Sarada dan Boruto mendengar suara orang-orang yang sedang berbicara. Mereka semua berhenti untuk sementara Waktu. "Orang itu lagi." Gumam Arato. Dia baru menyadari kalau mereka berada sangat dekat dengan Otsuna, Sumire, dan Shikadai. Jaraknya sekitar 40meter.
Arato memakai Noh,
Dia menoleh kesekitarannya.
???
Sesuatu sedang menetes mengenai rambutnya, "Huhhh!" Arato menyadari hal itu dan segera untuk berpindah tempat, "Uhhuh-huh-huh!" Dia mundur perlahan-lahan sambil melihat beberapa lendir yang tiba-tiba turun. Lendir-lendir itu menuruni langit seperti udara di sekitar mereka terbuat dari tembok. Cairan berlendir itu terkumpul pada satu tempat, lalu mulai membentuk bola mata yang banyak. Arato bahkan tidak berpikir untuk mendekati, Cairan menjijikan apa itu sebenarnya?? Pikirnya.
BRRRKRKKK!!
Suara terjangan es pun muncul Kembali bersamaan dengan jeritan penduduk desa.
Anak laki-laki itu tanpa berpikir panjang segera bergegas ke arah letak suara yang dia dengarkan sebelumnya. Dia melempar Jarum ungu miliknya, jarum itu berubah menjadi benang-benang ungu. Terikat ke sebuah tiang, dan dia bergelantungan darir gedung ke gedung sampai tiba di sebuah bongkahan Es raksasa. "Arato!!" Boruto dan Sarada memanggilnya. "Ini lebih buruk dari pada yang kupikirkan." Arato berdiri di atas bongkahan Es namun pandangannya tertutup uap yang tebal. Dia sempat melihat sesuatu di bawahnya. Aroma asing memasuki penciumannya lagi, membuat Arato yakin kalau dia tidak lagi perlu menentukan arah dan langsung melempar jarumnya sekali lagi. Menusuk Pria bermata lima di bawahnya, tapi tidak seperti dugaan. Pria itu menahan jarumnya sambil menarik Arato dari atas. "Ooohhh—Ahhhhhh!!" Arato teriak panik saat tubuhnya di tarik semudah itu.

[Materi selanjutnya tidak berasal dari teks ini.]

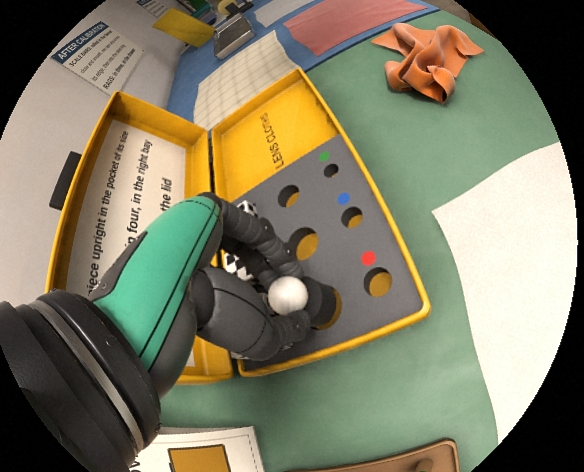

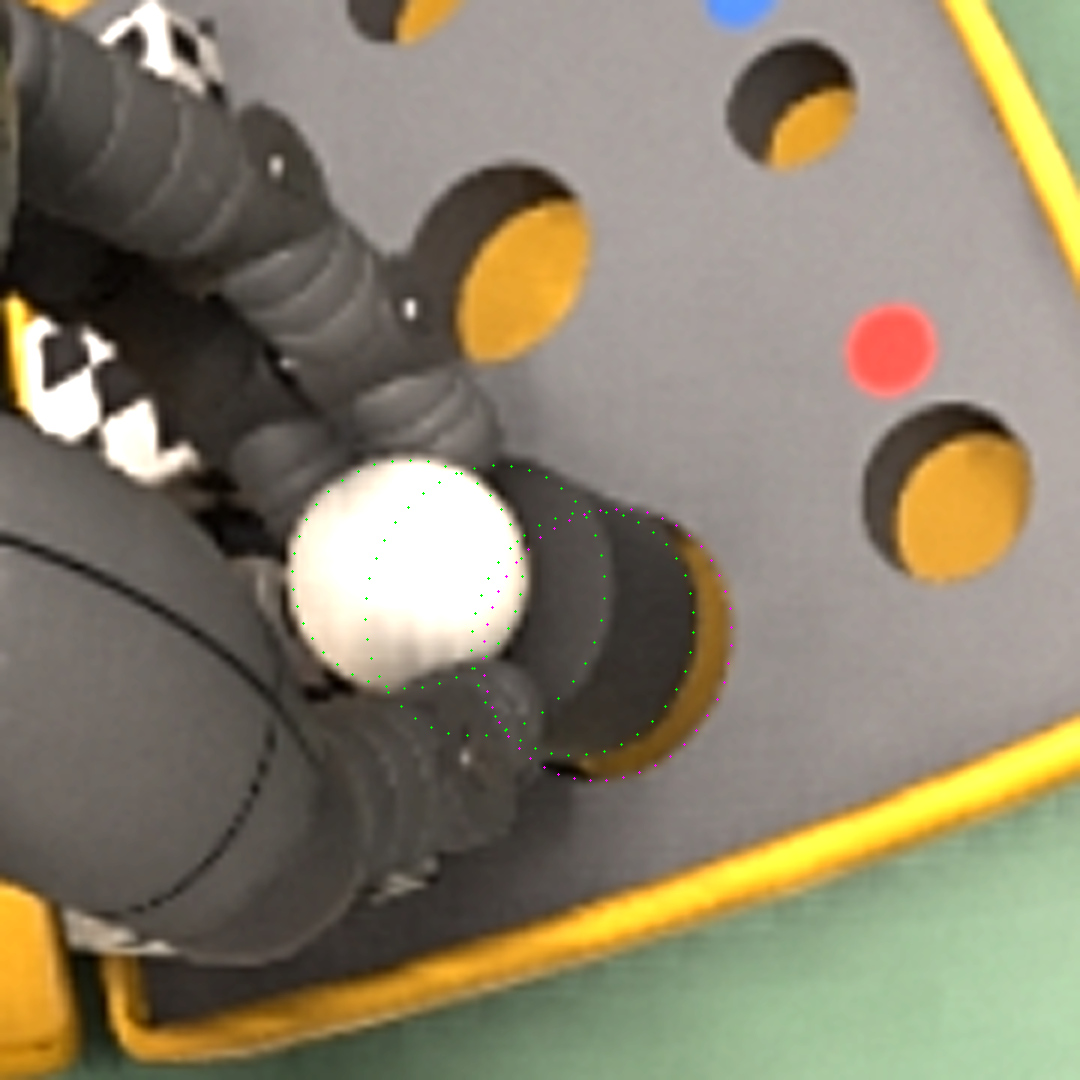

Tarian Homura – Gerakan Keenam.
Arato menggunakan pukulan lembut seperti cara Klan Hyuga bertarung.
Macan Putih!!
Api biru dan hitam melilit tangan kanannya, berubah menjadi wujud yang hampir sama seperti harimau. Dia tidak perlu mengukur, dan langsung menembakan Jutsunya. Harimau api itu menerjang kabut, melubanginya, menuju Pria berkain putih itu.
DUUARRR!!
Ledakan api dari Jutsu Arato menghempaskan uap-uap dingin di sekitaran tempat itu. Dari cara api itu meledak, tidak mungkin Pria itu hidup, itu yang Arato pikiran. Seketika itu juga wajahnya ditangkap tepat di tengah telapak tangan orang itu, Apa-apaan!? Arato terkejut, atau lebih tepatnya kebingungan. Wajahnya sekali lagi di ramas seperti bantal. Hampir meremukan tulang pipinya jika bukan karena Topeng yang menahan jari jemari Pria itu. Jika tidak kepalanya mungkin berakhir seperti salah satu Shinobi desa.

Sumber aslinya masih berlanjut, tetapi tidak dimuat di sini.